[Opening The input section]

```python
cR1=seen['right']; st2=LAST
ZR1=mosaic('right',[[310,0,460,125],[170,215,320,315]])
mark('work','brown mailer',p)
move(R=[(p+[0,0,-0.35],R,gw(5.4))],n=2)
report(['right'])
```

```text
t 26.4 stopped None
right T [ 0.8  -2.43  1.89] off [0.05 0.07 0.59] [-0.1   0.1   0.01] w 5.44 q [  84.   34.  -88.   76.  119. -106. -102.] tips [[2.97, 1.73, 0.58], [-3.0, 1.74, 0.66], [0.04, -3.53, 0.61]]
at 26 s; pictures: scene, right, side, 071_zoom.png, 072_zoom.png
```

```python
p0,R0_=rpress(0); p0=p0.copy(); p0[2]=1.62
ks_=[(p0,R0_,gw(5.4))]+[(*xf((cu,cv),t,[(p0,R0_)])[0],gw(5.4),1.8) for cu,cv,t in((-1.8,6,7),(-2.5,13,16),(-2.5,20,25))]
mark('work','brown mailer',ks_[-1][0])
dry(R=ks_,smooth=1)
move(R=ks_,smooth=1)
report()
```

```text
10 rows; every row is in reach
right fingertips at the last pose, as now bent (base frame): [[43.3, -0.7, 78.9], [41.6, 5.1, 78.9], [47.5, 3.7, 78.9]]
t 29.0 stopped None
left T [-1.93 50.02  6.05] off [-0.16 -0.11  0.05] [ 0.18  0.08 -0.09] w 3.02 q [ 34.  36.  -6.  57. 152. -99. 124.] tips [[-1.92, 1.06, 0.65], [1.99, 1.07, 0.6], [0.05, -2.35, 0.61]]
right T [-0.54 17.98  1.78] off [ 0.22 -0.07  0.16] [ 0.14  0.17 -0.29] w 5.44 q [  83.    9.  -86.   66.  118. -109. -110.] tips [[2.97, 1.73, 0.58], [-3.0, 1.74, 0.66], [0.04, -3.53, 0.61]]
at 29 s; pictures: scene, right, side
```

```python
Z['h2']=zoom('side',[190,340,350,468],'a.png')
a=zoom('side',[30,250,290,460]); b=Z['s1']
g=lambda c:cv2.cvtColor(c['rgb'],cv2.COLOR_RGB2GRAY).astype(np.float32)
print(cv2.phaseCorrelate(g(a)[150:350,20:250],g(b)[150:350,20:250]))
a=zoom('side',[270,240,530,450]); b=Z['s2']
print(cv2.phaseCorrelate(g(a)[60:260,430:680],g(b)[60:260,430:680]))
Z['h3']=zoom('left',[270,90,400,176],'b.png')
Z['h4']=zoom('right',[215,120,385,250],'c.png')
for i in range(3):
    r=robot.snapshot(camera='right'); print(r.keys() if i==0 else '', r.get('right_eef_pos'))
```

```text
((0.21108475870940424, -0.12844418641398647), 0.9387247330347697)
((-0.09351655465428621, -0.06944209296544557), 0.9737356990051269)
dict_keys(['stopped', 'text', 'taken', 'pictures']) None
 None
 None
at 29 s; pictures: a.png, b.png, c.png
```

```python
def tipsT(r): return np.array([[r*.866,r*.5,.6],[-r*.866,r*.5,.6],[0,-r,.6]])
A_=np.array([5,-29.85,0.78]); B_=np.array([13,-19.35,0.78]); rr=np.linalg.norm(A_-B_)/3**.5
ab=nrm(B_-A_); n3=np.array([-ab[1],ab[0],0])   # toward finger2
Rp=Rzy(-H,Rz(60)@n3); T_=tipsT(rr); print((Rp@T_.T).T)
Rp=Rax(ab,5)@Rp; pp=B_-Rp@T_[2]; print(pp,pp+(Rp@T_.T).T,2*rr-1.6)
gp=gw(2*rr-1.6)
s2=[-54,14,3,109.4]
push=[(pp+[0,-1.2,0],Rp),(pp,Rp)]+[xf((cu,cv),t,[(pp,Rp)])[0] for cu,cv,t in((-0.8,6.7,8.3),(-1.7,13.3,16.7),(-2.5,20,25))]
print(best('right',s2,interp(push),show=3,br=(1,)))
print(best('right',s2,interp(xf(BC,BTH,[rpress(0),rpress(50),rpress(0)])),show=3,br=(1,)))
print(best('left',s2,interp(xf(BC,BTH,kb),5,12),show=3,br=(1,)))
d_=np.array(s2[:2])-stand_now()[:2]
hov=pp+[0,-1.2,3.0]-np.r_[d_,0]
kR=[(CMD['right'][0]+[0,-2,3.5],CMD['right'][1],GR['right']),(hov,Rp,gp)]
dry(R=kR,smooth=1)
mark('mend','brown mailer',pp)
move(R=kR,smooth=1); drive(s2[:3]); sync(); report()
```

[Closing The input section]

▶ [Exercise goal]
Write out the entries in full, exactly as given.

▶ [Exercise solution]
```python
cR1=seen['right']; st2=LAST
ZR1=mosaic('right',[[310,0,460,125],[170,215,320,315]])
mark('work','brown mailer',p)
move(R=[(p+[0,0,-0.35],R,gw(5.4))],n=2)
report(['right'])
```

```text
t 26.4 stopped None
right T [ 0.8  -2.43  1.89] off [0.05 0.07 0.59] [-0.1   0.1   0.01] w 5.44 q [  84.   34.  -88.   76.  119. -106. -102.] tips [[2.97, 1.73, 0.58], [-3.0, 1.74, 0.66], [0.04, -3.53, 0.61]]
at 26 s; pictures: scene, right, side, 071_zoom.png, 072_zoom.png
```

```python
p0,R0_=rpress(0); p0=p0.copy(); p0[2]=1.62
ks_=[(p0,R0_,gw(5.4))]+[(*xf((cu,cv),t,[(p0,R0_)])[0],gw(5.4),1.8) for cu,cv,t in((-1.8,6,7),(-2.5,13,16),(-2.5,20,25))]
mark('work','brown mailer',ks_[-1][0])
dry(R=ks_,smooth=1)
move(R=ks_,smooth=1)
report()
```

```text
10 rows; every row is in reach
right fingertips at the last pose, as now bent (base frame): [[43.3, -0.7, 78.9], [41.6, 5.1, 78.9], [47.5, 3.7, 78.9]]
t 29.0 stopped None
left T [-1.93 50.02  6.05] off [-0.16 -0.11  0.05] [ 0.18  0.08 -0.09] w 3.02 q [ 34.  36.  -6.  57. 152. -99. 124.] tips [[-1.92, 1.06, 0.65], [1.99, 1.07, 0.6], [0.05, -2.35, 0.61]]
right T [-0.54 17.98  1.78] off [ 0.22 -0.07  0.16] [ 0.14  0.17 -0.29] w 5.44 q [  83.    9.  -86.   66.  118. -109. -110.] tips [[2.97, 1.73, 0.58], [-3.0, 1.74, 0.66], [0.04, -3.53, 0.61]]
at 29 s; pictures: scene, right, side
```

```python
Z['h2']=zoom('side',[190,340,350,468],'a.png')
a=zoom('side',[30,250,290,460]); b=Z['s1']
g=lambda c:cv2.cvtColor(c['rgb'],cv2.COLOR_RGB2GRAY).astype(np.float32)
print(cv2.phaseCorrelate(g(a)[150:350,20:250],g(b)[150:350,20:250]))
a=zoom('side',[270,240,530,450]); b=Z['s2']
print(cv2.phaseCorrelate(g(a)[60:260,430:680],g(b)[60:260,430:680]))
Z['h3']=zoom('left',[270,90,400,176],'b.png')
Z['h4']=zoom('right',[215,120,385,250],'c.png')
for i in range(3):
    r=robot.snapshot(camera='right'); print(r.keys() if i==0 else '', r.get('right_eef_pos'))
```

```text
((0.21108475870940424, -0.12844418641398647), 0.9387247330347697)
((-0.09351655465428621, -0.06944209296544557), 0.9737356990051269)
dict_keys(['stopped', 'text', 'taken', 'pictures']) None
 None
 None
at 29 s; pictures: a.png, b.png, c.png
```

```python
def tipsT(r): return np.array([[r*.866,r*.5,.6],[-r*.866,r*.5,.6],[0,-r,.6]])
A_=np.array([5,-29.85,0.78]); B_=np.array([13,-19.35,0.78]); rr=np.linalg.norm(A_-B_)/3**.5
ab=nrm(B_-A_); n3=np.array([-ab[1],ab[0],0])   # toward finger2
Rp=Rzy(-H,Rz(60)@n3); T_=tipsT(rr); print((Rp@T_.T).T)
Rp=Rax(ab,5)@Rp; pp=B_-Rp@T_[2]; print(pp,pp+(Rp@T_.T).T,2*rr-1.6)
gp=gw(2*rr-1.6)
s2=[-54,14,3,109.4]
push=[(pp+[0,-1.2,0],Rp),(pp,Rp)]+[xf((cu,cv),t,[(pp,Rp)])[0] for cu,cv,t in((-0.8,6.7,8.3),(-1.7,13.3,16.7),(-2.5,20,25))]
print(best('right',s2,interp(push),show=3,br=(1,)))
print(best('right',s2,interp(xf(BC,BTH,[rpress(0),rpress(50),rpress(0)])),show=3,br=(1,)))
print(best('left',s2,interp(xf(BC,BTH,kb),5,12),show=3,br=(1,)))
d_=np.array(s2[:2])-stand_now()[:2]
hov=pp+[0,-1.2,3.0]-np.r_[d_,0]
kR=[(CMD['right'][0]+[0,-2,3.5],CMD['right'][1],GR['right']),(hov,Rp,gp)]
dry(R=kR,smooth=1)
mark('mend','brown mailer',pp)
move(R=kR,smooth=1); drive(s2[:3]); sync(); report()
```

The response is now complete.